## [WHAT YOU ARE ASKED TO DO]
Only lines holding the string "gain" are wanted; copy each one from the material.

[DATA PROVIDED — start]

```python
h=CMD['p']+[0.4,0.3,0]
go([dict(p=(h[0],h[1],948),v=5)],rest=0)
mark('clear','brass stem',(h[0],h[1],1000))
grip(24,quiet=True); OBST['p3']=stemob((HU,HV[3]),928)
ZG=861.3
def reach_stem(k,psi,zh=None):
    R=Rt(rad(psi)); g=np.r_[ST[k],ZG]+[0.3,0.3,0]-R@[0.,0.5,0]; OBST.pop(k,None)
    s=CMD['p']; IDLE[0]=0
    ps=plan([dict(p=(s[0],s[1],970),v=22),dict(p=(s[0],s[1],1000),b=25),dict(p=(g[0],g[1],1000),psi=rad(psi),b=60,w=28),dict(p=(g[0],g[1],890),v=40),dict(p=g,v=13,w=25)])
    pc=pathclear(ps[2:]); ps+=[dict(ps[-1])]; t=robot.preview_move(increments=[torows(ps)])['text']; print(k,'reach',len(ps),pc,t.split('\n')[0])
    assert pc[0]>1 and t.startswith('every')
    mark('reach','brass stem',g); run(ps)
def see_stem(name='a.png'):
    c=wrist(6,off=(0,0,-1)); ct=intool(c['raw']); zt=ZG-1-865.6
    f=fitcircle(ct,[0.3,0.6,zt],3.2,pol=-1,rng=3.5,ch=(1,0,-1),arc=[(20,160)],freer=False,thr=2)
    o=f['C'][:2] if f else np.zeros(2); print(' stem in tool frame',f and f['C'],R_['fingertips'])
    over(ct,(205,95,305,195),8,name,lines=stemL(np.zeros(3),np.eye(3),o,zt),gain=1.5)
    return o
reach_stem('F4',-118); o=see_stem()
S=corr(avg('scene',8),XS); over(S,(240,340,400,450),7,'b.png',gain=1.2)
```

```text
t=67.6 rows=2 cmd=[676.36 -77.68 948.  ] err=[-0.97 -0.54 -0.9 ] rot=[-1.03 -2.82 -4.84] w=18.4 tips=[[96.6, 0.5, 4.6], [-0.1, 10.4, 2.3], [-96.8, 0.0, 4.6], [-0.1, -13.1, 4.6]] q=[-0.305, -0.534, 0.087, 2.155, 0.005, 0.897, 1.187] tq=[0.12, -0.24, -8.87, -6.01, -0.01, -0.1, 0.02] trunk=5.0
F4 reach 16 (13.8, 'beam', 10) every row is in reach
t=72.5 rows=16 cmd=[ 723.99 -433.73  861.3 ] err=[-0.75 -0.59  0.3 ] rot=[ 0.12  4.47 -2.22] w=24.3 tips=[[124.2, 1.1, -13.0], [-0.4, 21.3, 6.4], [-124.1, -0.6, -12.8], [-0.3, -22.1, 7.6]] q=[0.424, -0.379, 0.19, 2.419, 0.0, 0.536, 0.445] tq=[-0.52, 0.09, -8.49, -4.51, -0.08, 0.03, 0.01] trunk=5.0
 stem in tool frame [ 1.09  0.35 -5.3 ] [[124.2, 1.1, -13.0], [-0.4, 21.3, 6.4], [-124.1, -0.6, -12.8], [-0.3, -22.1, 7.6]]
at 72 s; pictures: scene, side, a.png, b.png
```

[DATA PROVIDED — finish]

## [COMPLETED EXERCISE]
    over(ct,(205,95,305,195),8,name,lines=stemL(np.zeros(3),np.eye(3),o,zt),gain=1.5)
S=corr(avg('scene',8),XS); over(S,(240,340,400,450),7,'b.png',gain=1.2)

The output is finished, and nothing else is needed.